Protest w Radiu Koszalin (wideo + zdjęcia)

Marzena Sutryk [email protected]
Pikieta pracowników radia przed rozgłośnią w Koszalinie.
Pikieta pracowników radia przed rozgłośnią w Koszalinie. Piotr Czapliński
Załoga Radia Koszalin protestowała przed siedzibą firmy. Pikieta trwała kwadrans. Ma być powtarzana codziennie, do skutku. Aż prezes radia nie odstąpi od zwolnień grupowych.

Protest w Radiu Koszalin

"Stop likwidacji", "Komu zależy na niszczeniu Radia Koszalin?", "Zwolnienia grupowe to likwidacja", "Dość niekompetentnego zarządzania" - z takimi hasłami niemalże cała załoga pojawiła się przed rozgłośnią. Podobny protest był też przed słupską siedzibą radia.

Jak już pisaliśmy, zarząd radia zapowiedział zwolnienia grupowe w rozgłośni, która obejmuje Koszalin, Słupsk, Piłę, Kołobrzeg i Szczecinek. Z 80-osobowej załogi pracę ma stracić 33 pracowników (z tego 15 dziennikarzy). Zwolnienia są spowodowane głównie prognozowanym spadkiem wpływów z abonamentu. Pracownicy radia domagają się wstrzymania redukcji załogi.

- Chcemy rozmawiać o restrukturyzacji, planach, programie, ale pozbawiono nas takiej możliwości - mówiła Jadwiga Koprowska, dziennikarka i przewodnicząca rady pracowników. - W 15 osób nie da się robić radia. Inne radia rozwijają się. Radio Białystok zatrudnia nowych ludzi, w Szczecinie robią nowy program. A u nas? Nie ma żadnych planów, a jedyna propozycja to zwolnienia grupowe.

Prezes radia Adam Stacewicz jest przekonany, że zdoła dojść do porozumienia z załogą. - Porozumienie blokuje grupa ludzi, która nie znajduje dla siebie miejsca w mediach publicznych - mówił nam. Przy tym stwierdził, że od zwolnień grupowych nie odstąpi. - Kwestia, na jakich będą warunkach. My proponujemy 7-miesięczne wynagrodzenie, do tego 10 tys. złotych.

Prezes przekonuje, że do takich kroków zmusza go ekonomia.
- Wpływy z abonamentu zamiast 10,8 mln zł mają wynieść w tym roku 6,4 miliona. Do tego będzie milion z reklam - mówił. - Teraz dyskutować możemy jedynie o tym, jak dzielić biedę w spółce. W przeciwnym razie spółce będzie grozić likwidacja, a przed ministrem skarbu - w razie czego - to zarząd będzie odpowiadał za utratę płynności.
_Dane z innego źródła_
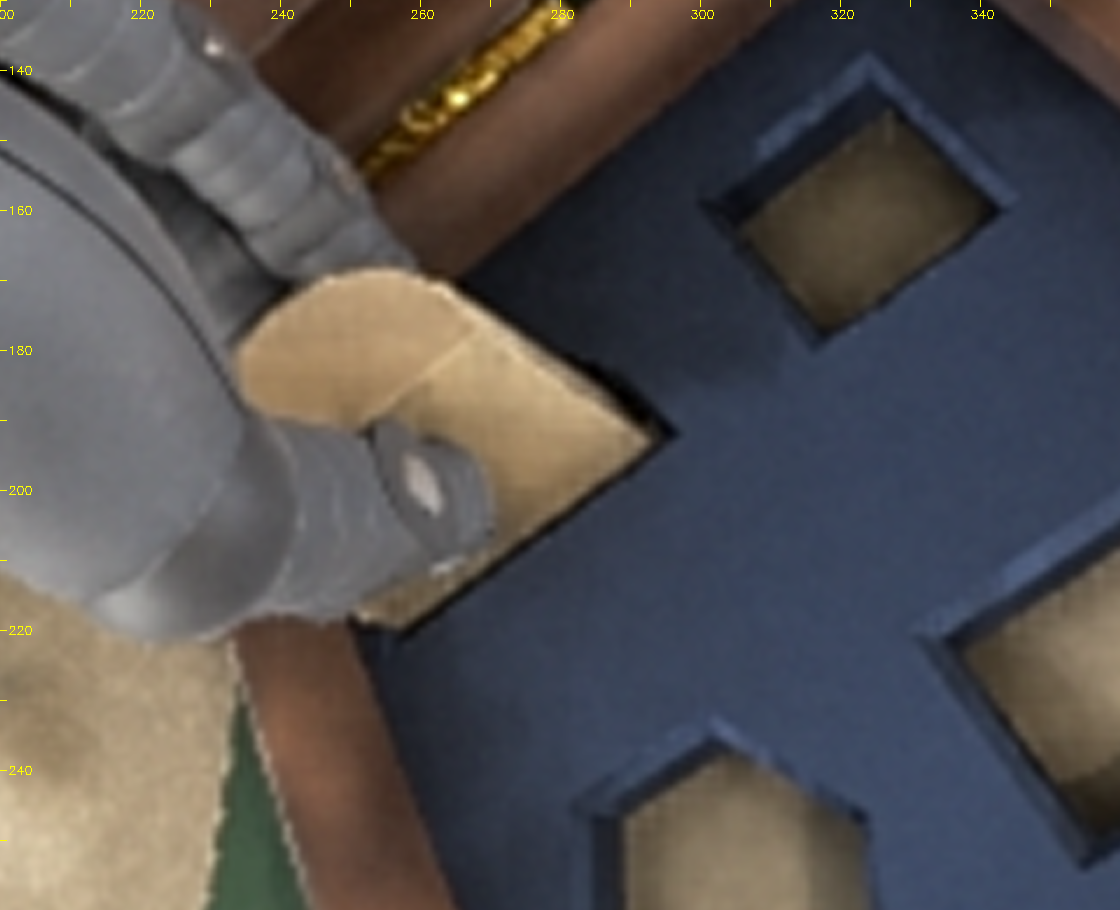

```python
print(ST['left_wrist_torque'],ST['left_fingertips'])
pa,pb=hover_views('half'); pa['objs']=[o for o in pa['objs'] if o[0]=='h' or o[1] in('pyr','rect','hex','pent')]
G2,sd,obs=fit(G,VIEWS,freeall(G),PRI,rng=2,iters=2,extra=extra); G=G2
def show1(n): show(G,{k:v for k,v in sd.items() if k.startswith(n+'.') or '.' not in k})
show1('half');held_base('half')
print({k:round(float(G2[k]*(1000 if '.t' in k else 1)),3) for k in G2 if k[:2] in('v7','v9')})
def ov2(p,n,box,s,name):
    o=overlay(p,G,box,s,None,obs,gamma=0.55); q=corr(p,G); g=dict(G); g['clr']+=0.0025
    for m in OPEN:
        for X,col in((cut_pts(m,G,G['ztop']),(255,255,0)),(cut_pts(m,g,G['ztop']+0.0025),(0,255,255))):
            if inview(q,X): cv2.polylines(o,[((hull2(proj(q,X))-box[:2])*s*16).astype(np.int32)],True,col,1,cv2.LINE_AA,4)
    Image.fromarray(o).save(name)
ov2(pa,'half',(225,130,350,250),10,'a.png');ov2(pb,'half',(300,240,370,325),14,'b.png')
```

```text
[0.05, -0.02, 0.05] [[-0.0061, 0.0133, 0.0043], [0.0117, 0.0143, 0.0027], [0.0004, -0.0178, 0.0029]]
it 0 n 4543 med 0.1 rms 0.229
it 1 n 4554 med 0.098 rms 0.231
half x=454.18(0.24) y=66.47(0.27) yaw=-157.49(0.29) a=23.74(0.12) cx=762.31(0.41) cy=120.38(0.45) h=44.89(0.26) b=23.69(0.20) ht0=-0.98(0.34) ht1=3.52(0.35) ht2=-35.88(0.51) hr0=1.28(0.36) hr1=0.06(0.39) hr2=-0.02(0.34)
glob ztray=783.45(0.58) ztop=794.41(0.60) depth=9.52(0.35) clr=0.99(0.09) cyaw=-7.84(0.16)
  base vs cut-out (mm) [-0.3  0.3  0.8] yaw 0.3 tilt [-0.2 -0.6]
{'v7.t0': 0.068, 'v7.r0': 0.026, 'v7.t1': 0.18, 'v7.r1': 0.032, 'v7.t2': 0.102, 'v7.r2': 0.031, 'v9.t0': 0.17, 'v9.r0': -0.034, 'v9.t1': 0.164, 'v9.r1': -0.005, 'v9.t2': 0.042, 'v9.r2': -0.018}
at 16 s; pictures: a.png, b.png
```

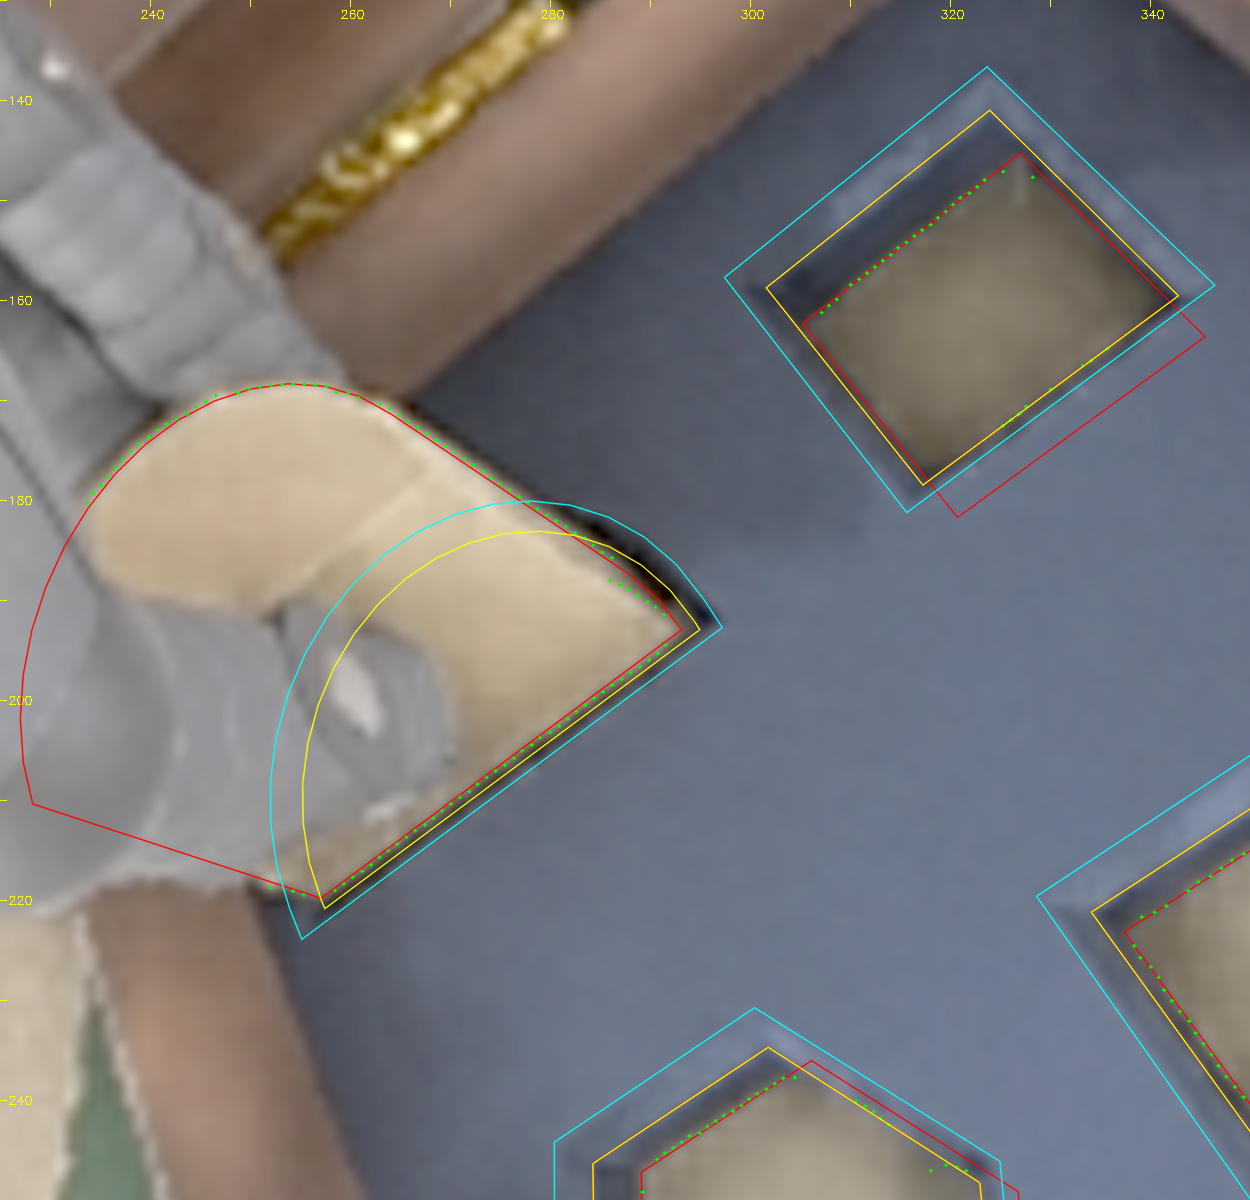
I zapewniam, nie ma już na czym oszczędzać.

3 lutego upływa termin podpisania porozumienia ze związkami zawodowymi w sprawie zwolnień grupowych. Prezes Stacewicz zapowiedział wczoraj, że jeżeli porozumienie nie zostanie podpisane, wówczas zwolnienia i tak będą wprowadzone w życie. - Tyle że wtedy bez dodatkowych osłon - mówi Adam Stacewicz.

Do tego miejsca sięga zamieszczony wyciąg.